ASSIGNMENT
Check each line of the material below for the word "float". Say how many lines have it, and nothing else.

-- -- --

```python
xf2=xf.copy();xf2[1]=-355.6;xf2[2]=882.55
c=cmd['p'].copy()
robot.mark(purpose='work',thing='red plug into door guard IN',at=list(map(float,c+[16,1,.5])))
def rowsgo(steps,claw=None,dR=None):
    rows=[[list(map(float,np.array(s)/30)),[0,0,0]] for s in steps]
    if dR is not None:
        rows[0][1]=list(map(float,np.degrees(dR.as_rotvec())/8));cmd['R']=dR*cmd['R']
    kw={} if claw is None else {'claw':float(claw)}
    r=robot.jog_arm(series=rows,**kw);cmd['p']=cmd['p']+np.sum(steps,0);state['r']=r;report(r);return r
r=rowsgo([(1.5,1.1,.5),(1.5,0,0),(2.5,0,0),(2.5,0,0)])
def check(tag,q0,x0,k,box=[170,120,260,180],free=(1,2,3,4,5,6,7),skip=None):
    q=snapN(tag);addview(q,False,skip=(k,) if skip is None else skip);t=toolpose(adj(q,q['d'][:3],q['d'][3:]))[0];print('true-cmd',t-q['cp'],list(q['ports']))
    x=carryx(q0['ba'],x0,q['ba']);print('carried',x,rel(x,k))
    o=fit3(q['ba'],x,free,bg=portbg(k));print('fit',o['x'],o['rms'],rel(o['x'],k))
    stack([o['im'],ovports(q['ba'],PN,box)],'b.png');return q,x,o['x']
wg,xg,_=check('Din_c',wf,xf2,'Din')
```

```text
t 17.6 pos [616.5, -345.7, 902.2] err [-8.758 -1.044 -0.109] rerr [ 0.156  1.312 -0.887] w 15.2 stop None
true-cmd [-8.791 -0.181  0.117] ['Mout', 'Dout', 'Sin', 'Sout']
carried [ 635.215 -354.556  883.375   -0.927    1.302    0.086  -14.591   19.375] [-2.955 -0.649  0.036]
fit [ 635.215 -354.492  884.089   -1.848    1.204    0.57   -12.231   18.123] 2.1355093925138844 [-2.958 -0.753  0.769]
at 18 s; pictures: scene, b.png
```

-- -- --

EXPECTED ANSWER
4